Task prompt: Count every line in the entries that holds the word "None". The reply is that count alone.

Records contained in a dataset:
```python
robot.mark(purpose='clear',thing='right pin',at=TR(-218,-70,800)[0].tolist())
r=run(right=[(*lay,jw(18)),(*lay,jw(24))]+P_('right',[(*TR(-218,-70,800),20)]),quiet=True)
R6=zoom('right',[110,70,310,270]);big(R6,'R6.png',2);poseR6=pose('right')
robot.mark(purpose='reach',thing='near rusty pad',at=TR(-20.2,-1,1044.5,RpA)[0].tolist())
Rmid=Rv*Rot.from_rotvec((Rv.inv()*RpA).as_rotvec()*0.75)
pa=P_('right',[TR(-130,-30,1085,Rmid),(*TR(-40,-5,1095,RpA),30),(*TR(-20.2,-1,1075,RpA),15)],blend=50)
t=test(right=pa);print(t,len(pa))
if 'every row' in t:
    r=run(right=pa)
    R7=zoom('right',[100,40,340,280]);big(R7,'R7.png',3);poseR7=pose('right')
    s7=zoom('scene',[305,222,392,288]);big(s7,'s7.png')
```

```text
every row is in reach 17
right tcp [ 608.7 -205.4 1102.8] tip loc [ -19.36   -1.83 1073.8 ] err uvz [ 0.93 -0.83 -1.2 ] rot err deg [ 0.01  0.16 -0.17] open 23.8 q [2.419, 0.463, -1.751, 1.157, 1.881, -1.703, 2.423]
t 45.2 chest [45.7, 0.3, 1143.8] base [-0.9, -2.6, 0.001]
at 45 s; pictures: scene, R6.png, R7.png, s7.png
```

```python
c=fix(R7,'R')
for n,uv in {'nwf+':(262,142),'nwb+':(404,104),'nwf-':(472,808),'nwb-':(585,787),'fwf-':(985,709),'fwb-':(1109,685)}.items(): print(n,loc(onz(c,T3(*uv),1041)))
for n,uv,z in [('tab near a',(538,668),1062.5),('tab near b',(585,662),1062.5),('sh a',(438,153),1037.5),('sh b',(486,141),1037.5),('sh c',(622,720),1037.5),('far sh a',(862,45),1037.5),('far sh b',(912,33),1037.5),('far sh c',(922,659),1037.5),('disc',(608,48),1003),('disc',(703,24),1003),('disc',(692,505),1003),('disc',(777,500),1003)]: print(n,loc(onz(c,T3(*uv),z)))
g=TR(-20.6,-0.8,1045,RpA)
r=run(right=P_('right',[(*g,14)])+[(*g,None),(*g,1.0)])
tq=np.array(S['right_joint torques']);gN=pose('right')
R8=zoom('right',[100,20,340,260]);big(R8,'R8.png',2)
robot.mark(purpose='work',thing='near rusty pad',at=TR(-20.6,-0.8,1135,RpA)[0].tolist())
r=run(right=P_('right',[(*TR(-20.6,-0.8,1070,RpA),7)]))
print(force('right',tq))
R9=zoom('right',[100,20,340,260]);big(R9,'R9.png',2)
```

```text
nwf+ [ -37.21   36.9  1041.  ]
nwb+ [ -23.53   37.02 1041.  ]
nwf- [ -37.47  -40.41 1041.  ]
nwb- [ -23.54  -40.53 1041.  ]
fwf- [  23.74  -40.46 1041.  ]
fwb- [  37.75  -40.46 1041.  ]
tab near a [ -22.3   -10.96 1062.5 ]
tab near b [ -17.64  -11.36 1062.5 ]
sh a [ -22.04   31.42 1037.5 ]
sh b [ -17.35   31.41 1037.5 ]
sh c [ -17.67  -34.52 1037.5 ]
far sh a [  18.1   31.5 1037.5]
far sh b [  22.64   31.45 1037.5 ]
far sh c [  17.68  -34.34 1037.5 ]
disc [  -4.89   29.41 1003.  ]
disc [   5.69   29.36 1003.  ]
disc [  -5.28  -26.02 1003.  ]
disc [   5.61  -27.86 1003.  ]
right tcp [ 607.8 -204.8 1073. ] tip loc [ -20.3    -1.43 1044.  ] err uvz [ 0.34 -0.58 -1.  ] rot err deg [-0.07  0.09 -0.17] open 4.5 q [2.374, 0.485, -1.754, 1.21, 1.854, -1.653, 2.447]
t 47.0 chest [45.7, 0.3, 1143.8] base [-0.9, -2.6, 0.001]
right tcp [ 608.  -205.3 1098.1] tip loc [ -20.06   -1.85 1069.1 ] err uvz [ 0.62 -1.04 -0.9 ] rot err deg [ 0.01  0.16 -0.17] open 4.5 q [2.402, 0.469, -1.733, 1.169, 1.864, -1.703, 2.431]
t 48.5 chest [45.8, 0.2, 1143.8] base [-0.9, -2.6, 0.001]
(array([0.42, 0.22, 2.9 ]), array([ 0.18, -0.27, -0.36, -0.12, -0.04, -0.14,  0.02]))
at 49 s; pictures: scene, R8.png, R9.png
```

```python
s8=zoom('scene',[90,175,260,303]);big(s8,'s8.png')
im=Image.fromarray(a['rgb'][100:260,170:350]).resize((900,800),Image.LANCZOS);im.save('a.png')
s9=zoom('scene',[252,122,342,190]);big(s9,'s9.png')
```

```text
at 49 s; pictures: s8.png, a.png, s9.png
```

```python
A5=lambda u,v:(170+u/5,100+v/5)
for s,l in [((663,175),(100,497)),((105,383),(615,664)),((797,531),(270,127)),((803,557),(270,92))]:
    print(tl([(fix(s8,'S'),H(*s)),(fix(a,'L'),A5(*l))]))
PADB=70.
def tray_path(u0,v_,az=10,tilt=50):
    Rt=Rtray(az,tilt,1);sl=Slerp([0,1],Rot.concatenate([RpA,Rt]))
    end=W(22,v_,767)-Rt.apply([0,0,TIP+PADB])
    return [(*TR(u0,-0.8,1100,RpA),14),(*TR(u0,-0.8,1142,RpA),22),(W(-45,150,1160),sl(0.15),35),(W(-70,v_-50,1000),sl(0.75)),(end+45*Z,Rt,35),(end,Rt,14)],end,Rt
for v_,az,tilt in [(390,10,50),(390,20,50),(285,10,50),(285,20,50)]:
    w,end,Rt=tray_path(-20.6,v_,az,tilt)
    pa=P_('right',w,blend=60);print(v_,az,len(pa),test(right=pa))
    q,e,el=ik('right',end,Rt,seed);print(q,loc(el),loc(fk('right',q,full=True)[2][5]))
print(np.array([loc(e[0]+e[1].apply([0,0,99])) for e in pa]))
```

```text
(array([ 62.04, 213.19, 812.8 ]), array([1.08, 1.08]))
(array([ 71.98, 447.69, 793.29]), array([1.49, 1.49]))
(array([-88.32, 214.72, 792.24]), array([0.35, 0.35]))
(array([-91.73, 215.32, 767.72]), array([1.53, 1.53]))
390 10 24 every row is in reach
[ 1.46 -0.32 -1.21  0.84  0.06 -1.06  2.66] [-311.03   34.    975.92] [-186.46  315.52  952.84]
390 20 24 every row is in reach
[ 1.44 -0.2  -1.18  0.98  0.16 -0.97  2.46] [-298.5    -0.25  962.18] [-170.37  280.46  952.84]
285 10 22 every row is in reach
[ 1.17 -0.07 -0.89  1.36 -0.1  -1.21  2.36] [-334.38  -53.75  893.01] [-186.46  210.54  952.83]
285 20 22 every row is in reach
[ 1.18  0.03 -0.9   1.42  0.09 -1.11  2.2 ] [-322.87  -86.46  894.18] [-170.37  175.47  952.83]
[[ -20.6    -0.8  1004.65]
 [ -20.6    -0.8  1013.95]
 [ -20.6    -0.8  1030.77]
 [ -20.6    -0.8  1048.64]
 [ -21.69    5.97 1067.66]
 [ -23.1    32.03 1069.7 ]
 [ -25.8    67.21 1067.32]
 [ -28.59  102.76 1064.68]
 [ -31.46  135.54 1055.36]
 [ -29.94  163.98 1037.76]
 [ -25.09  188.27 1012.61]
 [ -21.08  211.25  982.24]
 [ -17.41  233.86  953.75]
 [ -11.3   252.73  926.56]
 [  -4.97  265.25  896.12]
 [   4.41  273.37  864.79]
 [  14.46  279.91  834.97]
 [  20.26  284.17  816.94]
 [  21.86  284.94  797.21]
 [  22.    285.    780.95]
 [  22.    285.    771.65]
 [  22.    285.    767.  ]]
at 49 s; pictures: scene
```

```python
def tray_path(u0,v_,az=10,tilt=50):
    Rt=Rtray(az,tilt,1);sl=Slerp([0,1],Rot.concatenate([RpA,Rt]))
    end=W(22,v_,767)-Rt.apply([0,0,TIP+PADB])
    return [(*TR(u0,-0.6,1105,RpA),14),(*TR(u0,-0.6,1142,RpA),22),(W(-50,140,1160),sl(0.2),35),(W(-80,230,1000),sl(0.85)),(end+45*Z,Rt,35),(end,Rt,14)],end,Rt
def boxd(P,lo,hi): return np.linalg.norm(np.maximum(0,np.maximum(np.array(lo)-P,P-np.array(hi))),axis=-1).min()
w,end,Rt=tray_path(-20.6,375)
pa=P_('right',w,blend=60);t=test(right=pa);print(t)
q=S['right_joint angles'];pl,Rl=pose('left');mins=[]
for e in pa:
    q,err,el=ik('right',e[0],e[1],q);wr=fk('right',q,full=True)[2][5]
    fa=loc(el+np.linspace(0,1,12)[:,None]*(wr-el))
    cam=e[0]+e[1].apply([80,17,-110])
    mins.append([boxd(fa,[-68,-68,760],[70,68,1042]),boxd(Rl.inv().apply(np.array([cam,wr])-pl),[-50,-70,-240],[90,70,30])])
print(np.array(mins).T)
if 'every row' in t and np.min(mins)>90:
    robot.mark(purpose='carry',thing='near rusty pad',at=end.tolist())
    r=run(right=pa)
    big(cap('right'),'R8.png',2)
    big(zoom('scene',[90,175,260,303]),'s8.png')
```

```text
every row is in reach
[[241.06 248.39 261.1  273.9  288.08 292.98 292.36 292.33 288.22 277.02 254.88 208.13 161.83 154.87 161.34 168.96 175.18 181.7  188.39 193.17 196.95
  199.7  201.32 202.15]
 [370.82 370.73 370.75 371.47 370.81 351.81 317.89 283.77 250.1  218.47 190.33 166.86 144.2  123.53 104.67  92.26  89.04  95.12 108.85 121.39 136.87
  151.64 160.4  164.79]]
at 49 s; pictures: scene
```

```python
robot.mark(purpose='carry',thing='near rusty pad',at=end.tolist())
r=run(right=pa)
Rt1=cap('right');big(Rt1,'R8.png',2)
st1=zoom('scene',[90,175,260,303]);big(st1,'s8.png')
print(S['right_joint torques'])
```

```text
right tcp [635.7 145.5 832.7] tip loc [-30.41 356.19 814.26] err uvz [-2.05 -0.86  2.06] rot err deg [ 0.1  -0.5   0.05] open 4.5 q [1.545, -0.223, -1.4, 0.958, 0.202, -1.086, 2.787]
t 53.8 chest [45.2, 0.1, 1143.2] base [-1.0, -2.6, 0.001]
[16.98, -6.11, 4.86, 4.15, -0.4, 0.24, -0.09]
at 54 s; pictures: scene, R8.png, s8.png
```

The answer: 2